Rabbis Goren and HaCohen at the Kotel
Rabbis Goren and HaCohen at the KotelDavid Robinger

Only once in the last thousand years (since the second Muslim conquest of the Holy Land - the first was in the 7th century after the rise of Islam) has a Yom Kippur service been carried out on the Temple Mount. Kept secret for nearly 50 years, the prayer leader at the time recently told the story to correspondent Haggai Huberman.

The service was complete with prostrations as in Temple times, though without sacrificial and incense offerings. The main participant was none other than Rabbi Menachem HaCohen (the name Cohen means priest and almost always denotes someone descended from Moses' brother Aaron, the first Priest), who served in the past as Labor Party Knesset Member, Rabbi of the national Histadrut Labor Organization, and top aide to IDF Chief Rabbi Maj.-Gen. Shlomo Goren. In the famous photo of Rabbi Goren blowing the shofar atop the Mount upon its 1967 liberation by Israeli forces, Rabbi HaCohen can be seen at his side.

After the Six Day War, a sharp dispute arose between Defense Minister Moshe Dayan, who “returned the Temple Mount keys” to the Waqf, and Rabbi Goren, who felt that Jews must be allowed to pray at their most sacred site and wanted to build a synagogue there. After Rabbi Goren held a Tisha B’Av prayer service atop the Mount just six weeks after the Six Day War, Dayan forbade him by military order to pray there again.

For Yom Kippur, just two months later, Rabbi Goren had an inspiration. On the morning of Yom Kippur eve, he appeared at Rabbi HaCohen’s home in Ramat Gan with ten IDF Rabbinate soldiers, and told him, “Dayan has forbidden me to hold a prayer service on the Mount, but he said nothing about you. Here are ten soldiers, and a Torah scroll – I ask you to please take my place and make a minyan [prayer service] there.”

Huberman reports that Dayan knew of Rabbi Goren’s plan, but did not stop it. He feared that a minyan run by the Chief Rabbi, with the rank of Maj.-Gen. [today, IDF Chief Rabbis are not ranked as high] would cause an international uproar.

Rabbi HaCohen told Huberman that he was very excited to fulfill the request, and even took his two sons, aged 8 and 5, along with him. Rabbi HaCohen’s father Mordechai authored scholarly books proving the existence of a synagogue on the Temple Mount during the Middle Ages, as well as Maimonides’ visit to the holy site.

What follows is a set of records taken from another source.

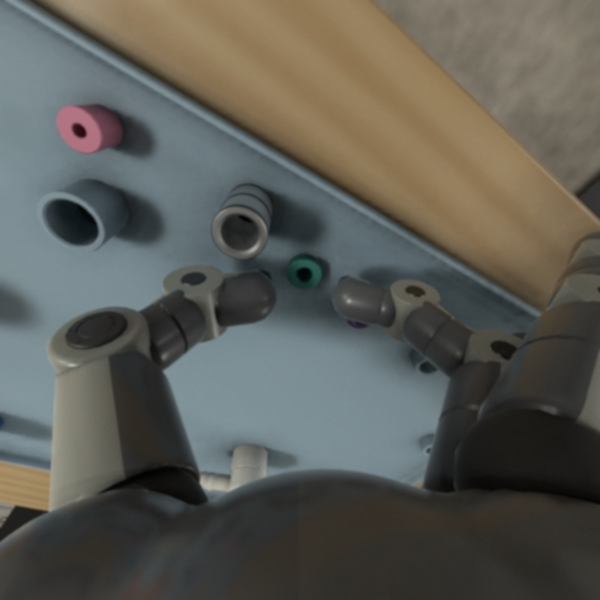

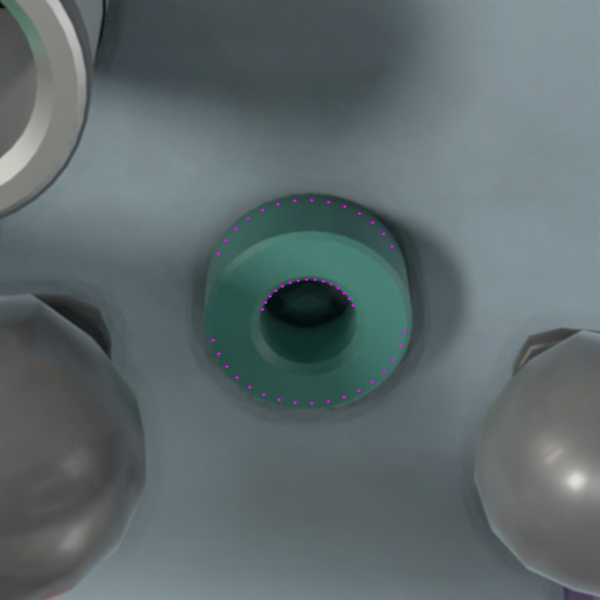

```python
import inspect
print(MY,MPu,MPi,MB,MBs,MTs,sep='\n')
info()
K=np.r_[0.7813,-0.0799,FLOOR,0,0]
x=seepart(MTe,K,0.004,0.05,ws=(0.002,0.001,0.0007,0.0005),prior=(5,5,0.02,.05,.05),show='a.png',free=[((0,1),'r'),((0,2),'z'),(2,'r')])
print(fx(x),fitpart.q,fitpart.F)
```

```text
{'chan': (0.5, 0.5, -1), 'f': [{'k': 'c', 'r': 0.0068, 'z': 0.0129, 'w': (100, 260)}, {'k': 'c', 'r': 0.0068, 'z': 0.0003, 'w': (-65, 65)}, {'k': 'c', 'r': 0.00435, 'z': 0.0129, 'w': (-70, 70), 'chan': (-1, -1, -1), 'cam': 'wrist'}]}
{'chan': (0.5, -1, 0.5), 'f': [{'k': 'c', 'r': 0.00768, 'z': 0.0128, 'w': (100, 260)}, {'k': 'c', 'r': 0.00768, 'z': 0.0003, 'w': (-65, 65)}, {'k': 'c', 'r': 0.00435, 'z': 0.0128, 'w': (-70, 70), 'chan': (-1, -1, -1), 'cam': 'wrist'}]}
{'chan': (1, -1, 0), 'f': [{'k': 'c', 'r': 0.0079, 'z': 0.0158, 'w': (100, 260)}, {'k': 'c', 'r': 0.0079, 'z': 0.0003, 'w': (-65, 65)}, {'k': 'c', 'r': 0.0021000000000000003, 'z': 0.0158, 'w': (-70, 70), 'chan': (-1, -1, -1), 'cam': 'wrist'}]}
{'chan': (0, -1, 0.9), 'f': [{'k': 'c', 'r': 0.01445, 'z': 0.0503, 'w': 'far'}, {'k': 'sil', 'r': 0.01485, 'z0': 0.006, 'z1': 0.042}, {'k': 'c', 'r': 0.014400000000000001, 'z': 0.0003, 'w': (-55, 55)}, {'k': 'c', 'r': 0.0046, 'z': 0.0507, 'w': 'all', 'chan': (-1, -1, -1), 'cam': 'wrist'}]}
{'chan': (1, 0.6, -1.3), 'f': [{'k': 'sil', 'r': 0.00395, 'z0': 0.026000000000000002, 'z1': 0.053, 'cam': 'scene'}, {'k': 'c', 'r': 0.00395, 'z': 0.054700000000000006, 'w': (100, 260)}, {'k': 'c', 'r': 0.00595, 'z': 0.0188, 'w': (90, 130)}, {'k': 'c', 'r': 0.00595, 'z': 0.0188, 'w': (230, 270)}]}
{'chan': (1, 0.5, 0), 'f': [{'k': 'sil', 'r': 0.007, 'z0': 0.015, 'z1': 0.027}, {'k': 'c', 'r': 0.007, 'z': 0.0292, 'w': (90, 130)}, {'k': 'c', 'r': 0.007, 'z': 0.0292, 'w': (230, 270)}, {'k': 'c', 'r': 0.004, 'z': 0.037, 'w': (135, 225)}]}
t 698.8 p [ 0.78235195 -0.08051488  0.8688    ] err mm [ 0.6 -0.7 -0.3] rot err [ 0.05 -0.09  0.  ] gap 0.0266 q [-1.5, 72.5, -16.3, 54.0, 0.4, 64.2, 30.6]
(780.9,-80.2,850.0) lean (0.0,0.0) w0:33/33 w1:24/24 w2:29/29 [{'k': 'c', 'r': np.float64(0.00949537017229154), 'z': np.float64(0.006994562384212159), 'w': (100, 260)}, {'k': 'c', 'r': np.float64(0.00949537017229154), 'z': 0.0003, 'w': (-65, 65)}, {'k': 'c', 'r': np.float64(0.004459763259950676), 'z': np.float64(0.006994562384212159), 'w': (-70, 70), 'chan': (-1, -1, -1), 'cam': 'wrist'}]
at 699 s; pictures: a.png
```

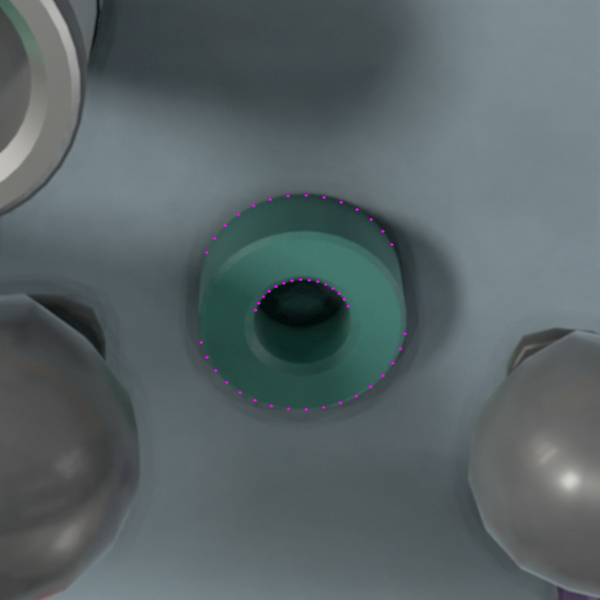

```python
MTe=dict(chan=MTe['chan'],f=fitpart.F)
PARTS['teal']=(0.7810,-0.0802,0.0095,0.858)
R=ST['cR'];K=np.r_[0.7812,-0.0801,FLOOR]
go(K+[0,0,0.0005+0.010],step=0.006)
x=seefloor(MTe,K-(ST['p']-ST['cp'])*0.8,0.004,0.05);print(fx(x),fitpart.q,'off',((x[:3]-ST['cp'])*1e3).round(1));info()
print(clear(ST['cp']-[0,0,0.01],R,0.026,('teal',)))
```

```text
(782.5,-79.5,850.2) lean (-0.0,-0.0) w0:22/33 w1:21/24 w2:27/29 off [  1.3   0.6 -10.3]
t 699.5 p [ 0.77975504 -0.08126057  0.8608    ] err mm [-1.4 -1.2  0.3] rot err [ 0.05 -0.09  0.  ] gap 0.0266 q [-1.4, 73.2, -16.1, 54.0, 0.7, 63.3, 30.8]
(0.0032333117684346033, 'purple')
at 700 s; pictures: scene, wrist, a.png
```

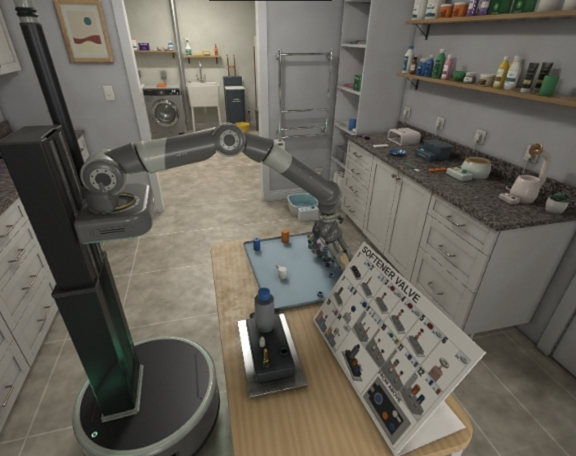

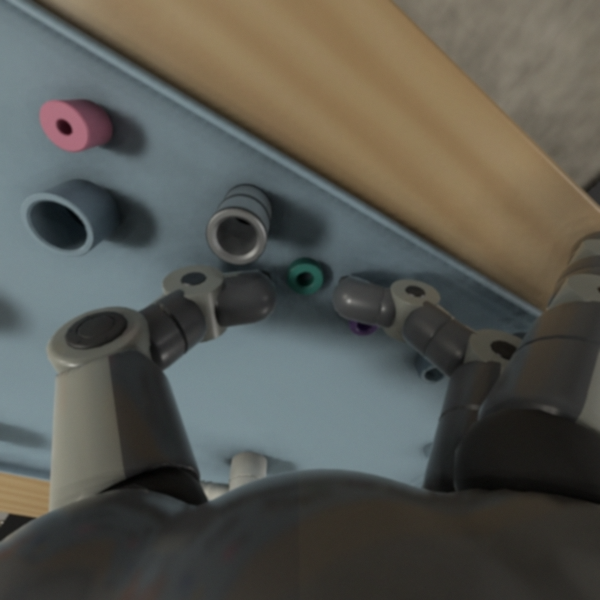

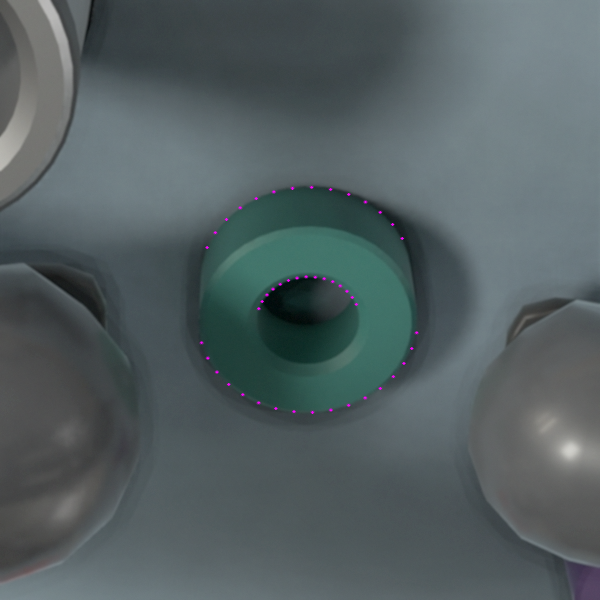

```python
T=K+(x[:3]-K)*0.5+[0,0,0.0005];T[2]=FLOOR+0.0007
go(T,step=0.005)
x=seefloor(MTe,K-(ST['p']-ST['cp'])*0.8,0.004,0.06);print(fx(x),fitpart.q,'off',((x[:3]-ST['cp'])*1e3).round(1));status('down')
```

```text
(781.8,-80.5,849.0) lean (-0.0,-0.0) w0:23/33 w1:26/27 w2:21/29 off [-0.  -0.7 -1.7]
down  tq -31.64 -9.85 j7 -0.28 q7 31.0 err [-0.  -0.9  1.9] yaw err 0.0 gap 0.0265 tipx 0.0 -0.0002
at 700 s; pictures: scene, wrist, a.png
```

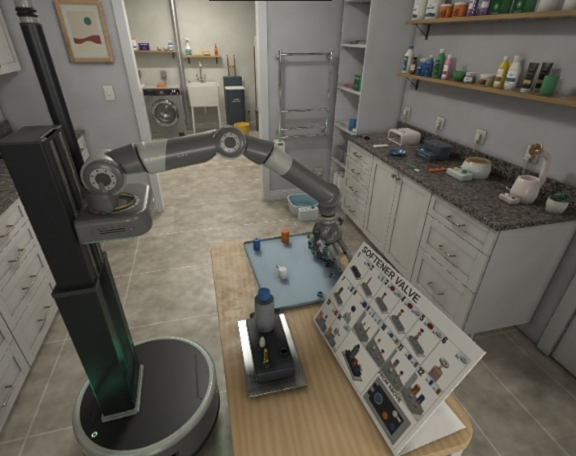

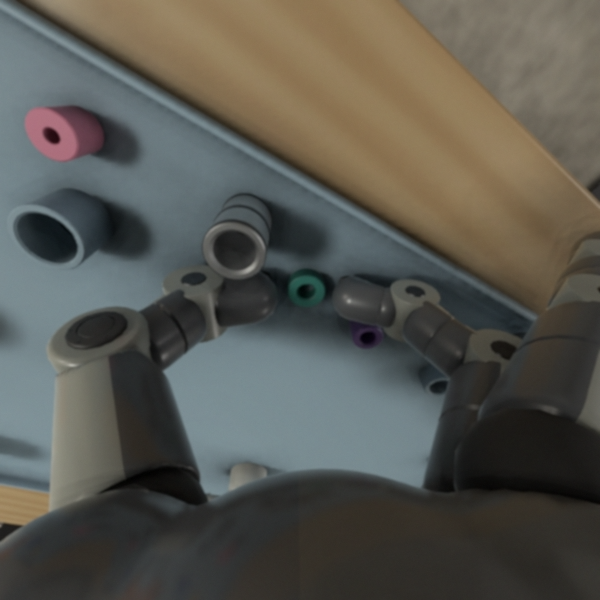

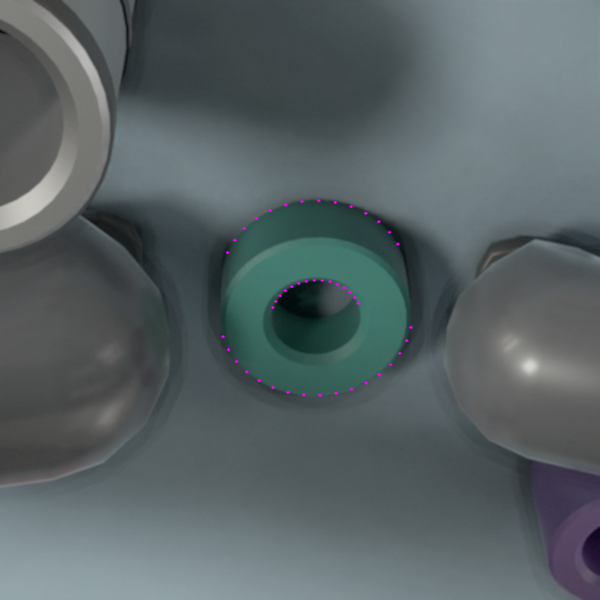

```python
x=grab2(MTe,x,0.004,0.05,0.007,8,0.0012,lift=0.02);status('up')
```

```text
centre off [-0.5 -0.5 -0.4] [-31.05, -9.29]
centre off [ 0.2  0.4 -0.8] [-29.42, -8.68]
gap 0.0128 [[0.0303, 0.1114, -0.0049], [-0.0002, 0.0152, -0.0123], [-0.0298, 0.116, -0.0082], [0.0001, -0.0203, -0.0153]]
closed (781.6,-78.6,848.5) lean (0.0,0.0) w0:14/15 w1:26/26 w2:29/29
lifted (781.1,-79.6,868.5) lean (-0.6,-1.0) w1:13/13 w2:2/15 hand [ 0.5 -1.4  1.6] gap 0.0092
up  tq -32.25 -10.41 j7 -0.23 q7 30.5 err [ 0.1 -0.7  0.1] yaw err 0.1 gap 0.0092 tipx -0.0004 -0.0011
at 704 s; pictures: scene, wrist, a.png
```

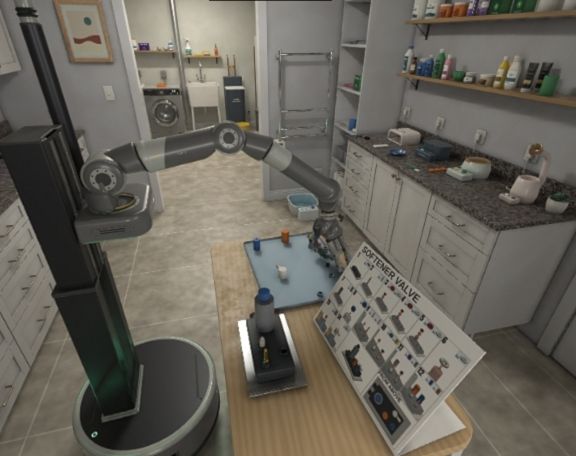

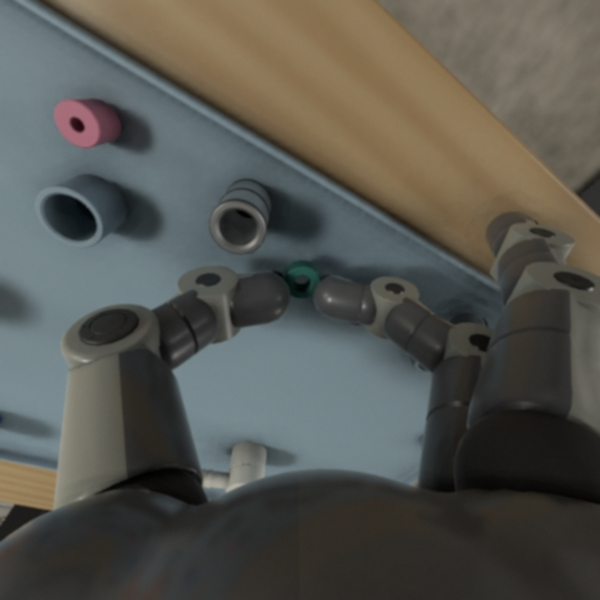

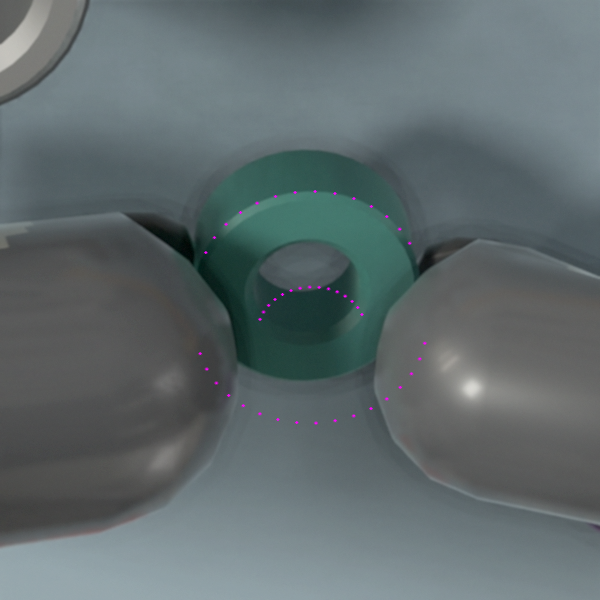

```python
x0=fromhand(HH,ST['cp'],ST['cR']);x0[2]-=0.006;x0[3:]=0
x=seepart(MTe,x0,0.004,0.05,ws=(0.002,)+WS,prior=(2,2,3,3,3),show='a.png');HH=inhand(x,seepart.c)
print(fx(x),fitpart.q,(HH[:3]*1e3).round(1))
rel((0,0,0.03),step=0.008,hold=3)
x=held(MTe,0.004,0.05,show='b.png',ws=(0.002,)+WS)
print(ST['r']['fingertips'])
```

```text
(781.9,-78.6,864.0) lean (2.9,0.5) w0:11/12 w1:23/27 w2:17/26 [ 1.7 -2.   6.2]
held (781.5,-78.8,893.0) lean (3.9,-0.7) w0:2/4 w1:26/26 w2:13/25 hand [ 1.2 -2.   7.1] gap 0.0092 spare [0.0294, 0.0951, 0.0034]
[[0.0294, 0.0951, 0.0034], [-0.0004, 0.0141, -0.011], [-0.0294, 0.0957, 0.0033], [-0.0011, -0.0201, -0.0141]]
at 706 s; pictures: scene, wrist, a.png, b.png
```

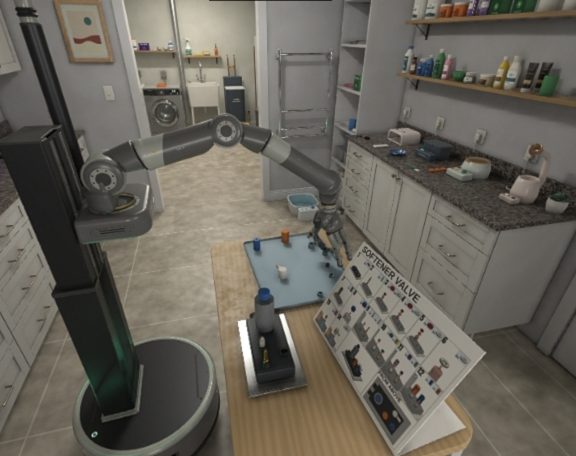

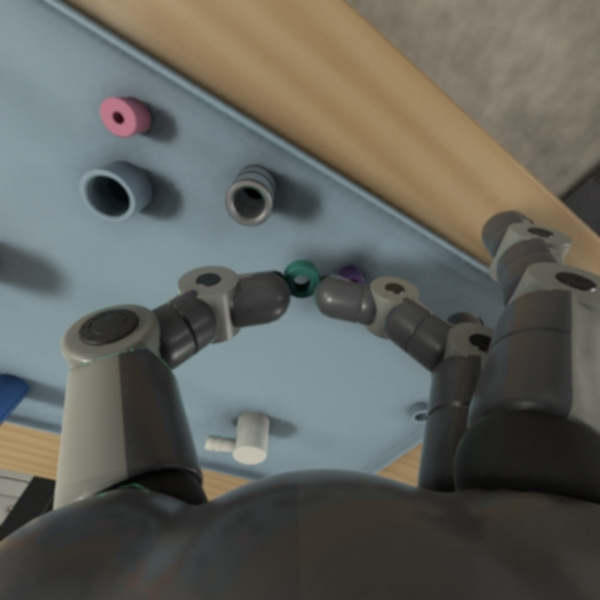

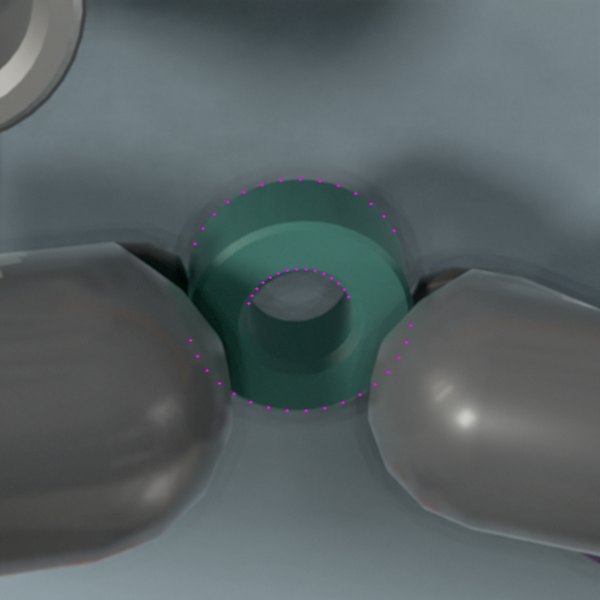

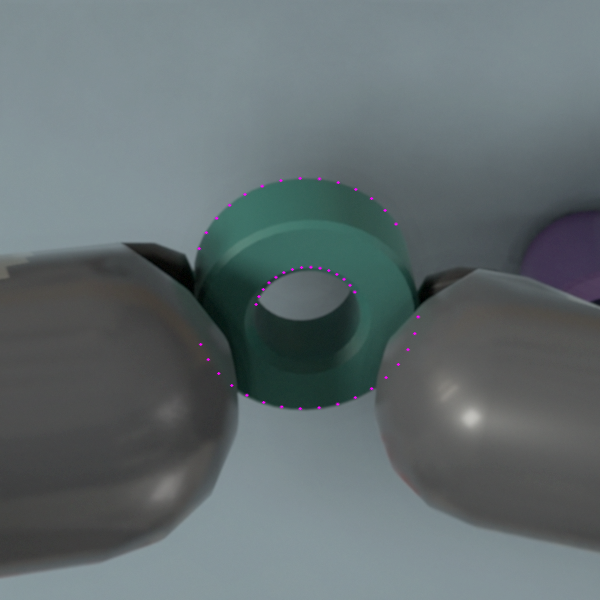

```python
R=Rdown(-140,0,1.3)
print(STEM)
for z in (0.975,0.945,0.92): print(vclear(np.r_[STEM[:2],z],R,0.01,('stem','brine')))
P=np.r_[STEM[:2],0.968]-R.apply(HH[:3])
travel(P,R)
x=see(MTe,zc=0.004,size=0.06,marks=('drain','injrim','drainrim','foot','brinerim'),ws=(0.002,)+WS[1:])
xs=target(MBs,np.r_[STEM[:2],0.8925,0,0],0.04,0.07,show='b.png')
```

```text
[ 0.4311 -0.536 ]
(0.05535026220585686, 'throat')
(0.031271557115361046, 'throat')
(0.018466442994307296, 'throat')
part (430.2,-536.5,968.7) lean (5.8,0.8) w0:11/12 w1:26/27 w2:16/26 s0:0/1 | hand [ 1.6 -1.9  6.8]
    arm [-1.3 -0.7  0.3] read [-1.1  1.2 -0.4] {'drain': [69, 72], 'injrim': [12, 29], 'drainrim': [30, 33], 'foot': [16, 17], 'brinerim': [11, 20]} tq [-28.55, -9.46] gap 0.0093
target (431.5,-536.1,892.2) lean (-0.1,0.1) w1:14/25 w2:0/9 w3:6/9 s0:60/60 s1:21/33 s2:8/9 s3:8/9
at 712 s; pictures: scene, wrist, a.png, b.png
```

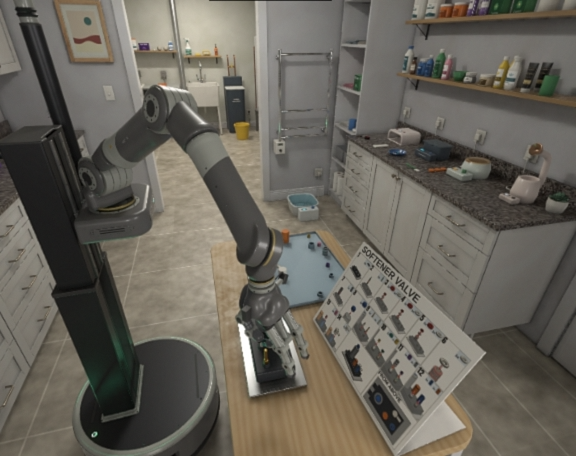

Rabbi HaCohen led most of the prayer services, and the highlight was when he reached the phrase recited by the High Priest on Yom Kippur [in free translation]: “Please, G-d, I have sinned, as have the other Priests [and the Nation]. Please, atone for our sins, as is written in Your Torah: ‘On this day G-d will atone for you and purify you of your sins.’” The High Priest would then recite the Ineffable Name of G-d, at which point the entire congregation would bow down and fall on their faces – which is precisely what the participants in the modern-era service of 1967 did, just meters away from where the service was held for hundreds of years in purity and holiness.

The worshipers did not leave the Border Guard position near the Al Aqsa mosque the entire day, by order of Rabbi Goren. Only 8-year-old Meron managed to sneak out and actually stood at the entrance to the mosque.

Following the final prayer service, as Yom Kippur ebbed away, the worshipers went out and stood in the middle of the plaza, where Rabbi HaCohen actually blew the shofar signaling the end of the holy day. “As I blew the shofar,” he recalled, “I could hear the shofar being blown below us, at the Western Wall plaza.”

The return of the Yom Kippur service once again to the Temple Mount may appear far off at present, but the Jewish People continue to pray every day: “Restore the service to Your holy house… May our eyes see Your return to Zion.”